Rüveyda ÖZKUL'un 10 Şubat 2024 tarihli yazısı: Ölüme Dört Kala
Şubat her zaman soğuktu ama bu sefer öldüren bir soğuk.
Güvende hissettiğimiz gelince derin bir "oh" çektiğimiz evler, mezar olup üzerimize yıkıldı. Sorumlular ise çıkıp suçunu bile kabullenemeyecek kadar aşağılıktı. Müteahhitler ortadan kayboldu, suçlarını bertaraf etmeye kalkıştı. Ölenler öldüğüyle kaldı, ardında ağlayan milyonlarca göz bırakarak…

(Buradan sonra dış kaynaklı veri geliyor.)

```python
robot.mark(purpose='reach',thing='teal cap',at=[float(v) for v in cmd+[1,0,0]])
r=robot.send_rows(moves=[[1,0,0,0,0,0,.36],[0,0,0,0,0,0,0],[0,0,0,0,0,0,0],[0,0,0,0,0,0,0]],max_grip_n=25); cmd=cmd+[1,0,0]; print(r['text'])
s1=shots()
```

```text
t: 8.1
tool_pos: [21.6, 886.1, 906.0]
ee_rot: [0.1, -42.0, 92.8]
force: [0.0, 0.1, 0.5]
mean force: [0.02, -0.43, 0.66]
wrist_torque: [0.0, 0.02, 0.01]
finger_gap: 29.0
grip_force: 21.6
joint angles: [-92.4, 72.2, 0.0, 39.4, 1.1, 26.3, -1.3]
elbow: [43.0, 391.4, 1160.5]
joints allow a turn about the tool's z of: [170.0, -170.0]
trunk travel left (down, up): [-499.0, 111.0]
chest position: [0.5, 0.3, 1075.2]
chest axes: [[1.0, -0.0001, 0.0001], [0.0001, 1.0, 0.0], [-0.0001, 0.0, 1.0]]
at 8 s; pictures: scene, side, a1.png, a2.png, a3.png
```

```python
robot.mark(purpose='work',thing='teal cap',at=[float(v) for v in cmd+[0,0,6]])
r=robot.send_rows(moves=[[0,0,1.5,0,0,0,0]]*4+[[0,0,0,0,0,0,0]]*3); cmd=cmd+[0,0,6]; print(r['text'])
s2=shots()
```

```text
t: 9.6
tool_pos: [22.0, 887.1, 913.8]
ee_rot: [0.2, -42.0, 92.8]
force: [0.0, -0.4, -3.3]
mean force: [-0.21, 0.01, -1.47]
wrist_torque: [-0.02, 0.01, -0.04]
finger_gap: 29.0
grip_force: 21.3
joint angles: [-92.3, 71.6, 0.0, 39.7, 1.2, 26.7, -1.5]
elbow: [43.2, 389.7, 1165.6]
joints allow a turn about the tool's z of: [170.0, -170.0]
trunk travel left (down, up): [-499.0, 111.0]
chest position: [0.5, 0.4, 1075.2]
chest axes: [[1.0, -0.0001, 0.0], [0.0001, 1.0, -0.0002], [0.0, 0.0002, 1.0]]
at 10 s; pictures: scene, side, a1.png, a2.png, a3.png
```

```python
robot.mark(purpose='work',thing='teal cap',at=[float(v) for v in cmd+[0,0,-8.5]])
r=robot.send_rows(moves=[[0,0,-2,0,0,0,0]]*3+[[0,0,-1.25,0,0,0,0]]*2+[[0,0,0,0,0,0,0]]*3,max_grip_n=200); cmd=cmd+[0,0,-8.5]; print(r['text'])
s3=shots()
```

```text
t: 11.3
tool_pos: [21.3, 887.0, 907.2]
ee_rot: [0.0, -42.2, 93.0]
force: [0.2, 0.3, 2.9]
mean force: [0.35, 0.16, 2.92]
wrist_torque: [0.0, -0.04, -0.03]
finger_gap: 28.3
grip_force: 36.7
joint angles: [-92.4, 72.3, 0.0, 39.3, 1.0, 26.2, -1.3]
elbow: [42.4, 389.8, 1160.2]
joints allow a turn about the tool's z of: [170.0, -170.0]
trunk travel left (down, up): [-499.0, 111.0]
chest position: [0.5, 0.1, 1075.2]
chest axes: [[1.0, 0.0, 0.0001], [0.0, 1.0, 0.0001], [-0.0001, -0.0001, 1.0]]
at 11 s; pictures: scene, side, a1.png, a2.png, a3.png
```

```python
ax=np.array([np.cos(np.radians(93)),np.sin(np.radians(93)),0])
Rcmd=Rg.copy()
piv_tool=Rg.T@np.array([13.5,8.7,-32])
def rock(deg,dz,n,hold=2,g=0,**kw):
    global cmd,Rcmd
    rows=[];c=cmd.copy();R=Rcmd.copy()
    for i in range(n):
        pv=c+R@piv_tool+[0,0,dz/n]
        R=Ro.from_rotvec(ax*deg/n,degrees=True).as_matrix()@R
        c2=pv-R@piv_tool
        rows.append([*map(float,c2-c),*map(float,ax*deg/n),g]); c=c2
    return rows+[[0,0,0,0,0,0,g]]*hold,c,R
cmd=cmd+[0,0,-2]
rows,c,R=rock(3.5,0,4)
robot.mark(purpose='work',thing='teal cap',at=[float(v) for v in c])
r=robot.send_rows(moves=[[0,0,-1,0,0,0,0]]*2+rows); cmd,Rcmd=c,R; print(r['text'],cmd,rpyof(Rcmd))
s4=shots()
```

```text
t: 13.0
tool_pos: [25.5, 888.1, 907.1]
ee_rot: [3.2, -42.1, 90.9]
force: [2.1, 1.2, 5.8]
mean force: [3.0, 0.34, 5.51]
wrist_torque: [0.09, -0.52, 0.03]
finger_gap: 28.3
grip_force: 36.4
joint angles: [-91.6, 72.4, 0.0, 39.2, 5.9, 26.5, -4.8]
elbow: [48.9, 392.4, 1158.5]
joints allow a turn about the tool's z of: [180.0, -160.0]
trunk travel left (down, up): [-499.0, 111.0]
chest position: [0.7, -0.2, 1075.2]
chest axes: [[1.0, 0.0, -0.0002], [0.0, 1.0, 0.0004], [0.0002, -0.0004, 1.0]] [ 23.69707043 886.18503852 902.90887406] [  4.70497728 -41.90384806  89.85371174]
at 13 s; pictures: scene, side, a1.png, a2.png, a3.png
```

6 Şubat 2023. Türkiye hiç böyle sallanmadı, hiç bu kadar yürek yanmadı. Atatürk'ün şahsi meselesi olan, tarihe tanıklık etmiş açık hava müzesinden farksız Hatay, bu defa açık hava mezarlığına döndü. Sarsıntılardan delik deşik olmuş yollarda, kaldırımlarda sıra sıra cesetler; birilerinin annesi, babası, çocuğu yatırıldı. Yerin üstü cehennemden farksızdı. Yerin altında ise cehennemin ta kendisi vardı. Göçük altında en sevdiğinin soğumuş bedeniyle birlikte günlerce kurtarılmayı bekleyen, hayatta kalmak için hiç istemeyeceği şeyleri içmek zorunda olan, elinde telefonuyla “belki çeker” umuduyla birilerini ararken can vermiş insanlara tanıklık etti bu şehirler.
“Can pazarı neydi” deseler, “6 Şubat” derim artık. Bölgeye ulaşan yardım ekiplerine “Onun çocuğunu bırakın, o kurtarılmaz. Benim çocuğumu kurtarın” diye feryat eden anneler vardı. Hangi anne bir başka çocuğu ölüme terk edebilirdi? İşte 6 Şubat böyle kapkara bir gündü. Can pazarı vardı, gözden çıkartılmış insanlar vardı; ağlayan, çığlık atan enkazlar vardı.
Sonra günden güne enkazların çığlığı biraz daha azaldı. Cehennemi yaşayan, “Belki bir umut beni de kurtarırlar” diyen insanların sesi kısıldı ve sonra hiç çıkmadı.
Resmi kayıtlara göre 53 bin 537 kişi can verdi. Sadece hayatta kalan sevdiklerinin ciğerini yakmadı bu 53 bin 537 kişi. Tüm Türkiye’yi yaktı kavurdu. Bizi evlerimizden, sıcak yataklarımızdan utanır hâle getirtecek bir vicdan yarasıyla bıraktılar.
Bu depremler öyle bir acıya sahne oldu ki insanlar sevdikleri için "mezar umudu" taşıdı. Cesetlerine ulaşamayan, enkazların arasında sevdiklerine ait bir hırka, bir ayakkabı bulup mezara gömdü. Sırf gidecek, ağlayacak bir yerleri olsun diye.
Hayat dolu caddelerde ışıklar söndü. Binalar enkaza döndü. Sonra o enkazları taşıdılar. Yerleri bomboş kaldı. Binaların boşlukları elbet dolacak ama 53 bin 537 kişinin boşluğu nasıl dolacak bilmiyorum.